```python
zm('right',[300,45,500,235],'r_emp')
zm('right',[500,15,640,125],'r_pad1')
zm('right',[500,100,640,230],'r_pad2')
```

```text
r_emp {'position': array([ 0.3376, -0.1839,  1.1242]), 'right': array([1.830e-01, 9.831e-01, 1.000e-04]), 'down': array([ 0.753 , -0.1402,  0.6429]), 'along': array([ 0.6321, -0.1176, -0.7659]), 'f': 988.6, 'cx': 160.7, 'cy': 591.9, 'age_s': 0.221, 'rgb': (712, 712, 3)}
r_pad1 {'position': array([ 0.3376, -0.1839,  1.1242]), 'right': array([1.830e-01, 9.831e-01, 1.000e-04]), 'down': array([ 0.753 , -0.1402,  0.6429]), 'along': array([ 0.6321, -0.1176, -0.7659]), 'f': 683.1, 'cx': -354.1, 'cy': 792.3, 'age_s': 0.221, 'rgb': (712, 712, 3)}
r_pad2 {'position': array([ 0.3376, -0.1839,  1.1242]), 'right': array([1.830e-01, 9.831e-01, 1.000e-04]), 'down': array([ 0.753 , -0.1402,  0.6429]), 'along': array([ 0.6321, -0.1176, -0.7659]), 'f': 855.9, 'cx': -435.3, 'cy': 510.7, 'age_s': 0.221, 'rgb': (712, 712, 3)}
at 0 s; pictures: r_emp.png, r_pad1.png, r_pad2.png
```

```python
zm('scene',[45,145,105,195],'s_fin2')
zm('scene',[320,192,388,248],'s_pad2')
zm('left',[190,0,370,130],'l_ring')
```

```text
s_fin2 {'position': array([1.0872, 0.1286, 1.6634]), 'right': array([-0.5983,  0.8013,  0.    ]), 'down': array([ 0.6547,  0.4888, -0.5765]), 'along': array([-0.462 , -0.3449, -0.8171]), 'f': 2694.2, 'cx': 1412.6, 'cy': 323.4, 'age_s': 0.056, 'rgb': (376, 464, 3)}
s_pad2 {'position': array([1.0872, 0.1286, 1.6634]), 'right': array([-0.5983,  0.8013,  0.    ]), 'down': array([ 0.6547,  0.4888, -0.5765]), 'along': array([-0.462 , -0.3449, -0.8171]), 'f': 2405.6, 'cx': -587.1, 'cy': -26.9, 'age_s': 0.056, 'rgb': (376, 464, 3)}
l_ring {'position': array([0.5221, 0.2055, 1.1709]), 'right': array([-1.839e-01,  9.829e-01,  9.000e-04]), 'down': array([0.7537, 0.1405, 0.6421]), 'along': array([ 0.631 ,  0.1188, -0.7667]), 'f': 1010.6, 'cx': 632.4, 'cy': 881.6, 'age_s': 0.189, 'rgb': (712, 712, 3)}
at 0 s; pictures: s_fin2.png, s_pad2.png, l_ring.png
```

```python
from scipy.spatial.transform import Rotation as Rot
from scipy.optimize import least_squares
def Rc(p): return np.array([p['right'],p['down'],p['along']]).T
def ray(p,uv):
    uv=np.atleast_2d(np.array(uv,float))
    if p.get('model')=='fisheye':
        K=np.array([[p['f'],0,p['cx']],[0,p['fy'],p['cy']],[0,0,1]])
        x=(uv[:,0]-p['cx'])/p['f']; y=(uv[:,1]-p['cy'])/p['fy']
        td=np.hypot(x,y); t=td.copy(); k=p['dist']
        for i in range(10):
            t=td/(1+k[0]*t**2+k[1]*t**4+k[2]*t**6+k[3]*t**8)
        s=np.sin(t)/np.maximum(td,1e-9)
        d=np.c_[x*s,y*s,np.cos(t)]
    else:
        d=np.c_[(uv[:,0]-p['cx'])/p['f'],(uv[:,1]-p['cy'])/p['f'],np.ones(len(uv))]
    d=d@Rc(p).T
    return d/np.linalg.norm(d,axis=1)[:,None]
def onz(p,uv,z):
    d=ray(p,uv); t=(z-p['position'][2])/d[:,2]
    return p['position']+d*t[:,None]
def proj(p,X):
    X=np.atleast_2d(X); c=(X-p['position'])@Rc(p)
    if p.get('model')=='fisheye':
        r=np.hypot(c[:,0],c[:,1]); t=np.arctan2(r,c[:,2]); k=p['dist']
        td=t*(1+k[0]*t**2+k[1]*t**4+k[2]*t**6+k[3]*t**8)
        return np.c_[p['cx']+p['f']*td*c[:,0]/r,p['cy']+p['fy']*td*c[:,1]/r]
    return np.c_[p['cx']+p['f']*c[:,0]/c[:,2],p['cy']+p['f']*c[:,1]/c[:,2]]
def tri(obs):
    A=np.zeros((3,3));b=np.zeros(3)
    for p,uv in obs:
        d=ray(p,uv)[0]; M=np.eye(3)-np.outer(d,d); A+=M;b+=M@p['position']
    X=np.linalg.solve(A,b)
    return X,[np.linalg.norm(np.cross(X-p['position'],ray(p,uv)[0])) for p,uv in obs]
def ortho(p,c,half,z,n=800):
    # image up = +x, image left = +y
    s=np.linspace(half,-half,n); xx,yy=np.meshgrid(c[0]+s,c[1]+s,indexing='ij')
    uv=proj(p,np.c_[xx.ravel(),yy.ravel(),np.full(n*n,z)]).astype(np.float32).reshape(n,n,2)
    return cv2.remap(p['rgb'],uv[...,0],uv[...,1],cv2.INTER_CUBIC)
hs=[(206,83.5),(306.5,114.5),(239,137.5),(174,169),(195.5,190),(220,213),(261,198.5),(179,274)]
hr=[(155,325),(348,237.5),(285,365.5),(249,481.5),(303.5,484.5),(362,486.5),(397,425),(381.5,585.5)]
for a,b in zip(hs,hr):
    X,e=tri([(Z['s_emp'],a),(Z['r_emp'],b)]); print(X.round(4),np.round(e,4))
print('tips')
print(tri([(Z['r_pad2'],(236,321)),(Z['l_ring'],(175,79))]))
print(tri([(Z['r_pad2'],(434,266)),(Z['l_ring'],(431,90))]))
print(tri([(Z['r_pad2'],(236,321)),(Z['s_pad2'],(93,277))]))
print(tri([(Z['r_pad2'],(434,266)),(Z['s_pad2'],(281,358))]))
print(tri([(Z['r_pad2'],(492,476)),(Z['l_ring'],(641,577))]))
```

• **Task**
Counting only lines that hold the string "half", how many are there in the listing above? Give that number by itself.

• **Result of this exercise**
2